= GLUMP =

Irish telecom process

Geographic Number Portability Unbundled Line Metallic Path or GLUMP is a product related to Local Loop Unbundling (LLU) in the Republic of Ireland. Geographic Number Portability (GNP) is the process of a user moving their number to a new address. Local Loop Unbundling (LLU) is the process of a line being used by a 3rd party to provide a service on the incumbent's exchange or line. Comreg (The Irish Communications Regulator) and eircom, the incumbent telecom company, have named the combination GLUMP.

Local Loop Unbundling (LLU) is the better known process of a third party using the "last mile" Copper. GLUMP is a variation on this where a subscriber to a 3rd party for LLU based broadband may keep their existing number or even the analogue phone service from the incumbent. Normally the phone number and analogue line is lost on getting a LLU based product.

In the last revision of GLUMP (assisted by Comreg) 2007 only Magnet Networks was availing of this eircom product and by late 2007 even Magnet was making little use as they concentrate on offering their triple-play (Phone, Broadband and TV) via fibre.

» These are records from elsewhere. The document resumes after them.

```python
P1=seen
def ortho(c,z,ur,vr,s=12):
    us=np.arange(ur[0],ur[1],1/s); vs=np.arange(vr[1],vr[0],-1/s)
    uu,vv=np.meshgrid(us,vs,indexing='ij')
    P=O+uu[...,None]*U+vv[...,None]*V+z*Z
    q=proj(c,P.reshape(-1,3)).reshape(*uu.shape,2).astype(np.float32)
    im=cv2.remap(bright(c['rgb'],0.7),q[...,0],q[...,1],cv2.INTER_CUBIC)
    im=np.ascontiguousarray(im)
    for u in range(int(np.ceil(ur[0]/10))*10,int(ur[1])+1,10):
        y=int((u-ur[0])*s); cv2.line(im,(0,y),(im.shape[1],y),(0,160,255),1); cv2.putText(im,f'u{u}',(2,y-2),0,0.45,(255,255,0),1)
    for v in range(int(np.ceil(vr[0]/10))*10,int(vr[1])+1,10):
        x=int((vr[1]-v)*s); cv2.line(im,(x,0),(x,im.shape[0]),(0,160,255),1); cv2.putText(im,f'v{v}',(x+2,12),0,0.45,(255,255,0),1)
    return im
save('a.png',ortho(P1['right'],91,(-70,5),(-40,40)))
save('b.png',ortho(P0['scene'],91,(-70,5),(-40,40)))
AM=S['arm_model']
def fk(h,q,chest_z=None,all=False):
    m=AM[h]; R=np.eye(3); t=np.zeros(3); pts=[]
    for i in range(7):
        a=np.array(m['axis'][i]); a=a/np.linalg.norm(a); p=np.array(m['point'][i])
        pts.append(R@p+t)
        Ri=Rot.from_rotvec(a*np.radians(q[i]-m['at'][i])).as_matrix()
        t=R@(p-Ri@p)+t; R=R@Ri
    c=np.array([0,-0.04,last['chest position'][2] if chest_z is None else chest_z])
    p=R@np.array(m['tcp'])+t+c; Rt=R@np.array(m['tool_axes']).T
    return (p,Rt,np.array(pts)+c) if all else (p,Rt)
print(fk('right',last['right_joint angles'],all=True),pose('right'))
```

Number Portability (NP) is defined as a right for the Irish user by Comreg; however, while porting a number between Mobile Phone Operators takes less than an hour, porting an eircom fixed line number can take days to months even if GLUMP is not involved. GLUMP is not required to port an existing number to a non-eircom connection, such as VOIP or phone service provided via fibre, cable or Metro Microwave.

==History==
GLUMP was developed in 2006. The Irish Information Technology news wire reported at the time:

(The) Commission for Communication Regulation (ComReg) ... expressed displeasure at the level of performance and delays in terms of ironing out glitches with some broadband LLU products. ComReg was due to report last week as part of the "roadmap" for LLU, but postponed publication in order to collate data and "provide feedback on key milestones which were due to be completed in early August". One of the milestones set out for the original 8 August deadline was that broadband customers should be able to keep their phone number when changing supplier, and that a long term solution for this issue should be identified. Known in the telecoms sector as number portability, in combination with LLU it is called GLUMP (Geographic Number Portability Unbundled Line Metallic Path). ComReg reports that Eircom launched a trial phase of this service 9 August, and that up to six meetings have been held with industry stakeholders over the past month to tackle automation of number portability.

==Investment==
Investors have been warned about the risks of investing in this, or any other telecommunications securities, under Ireland's Blue Sky Law.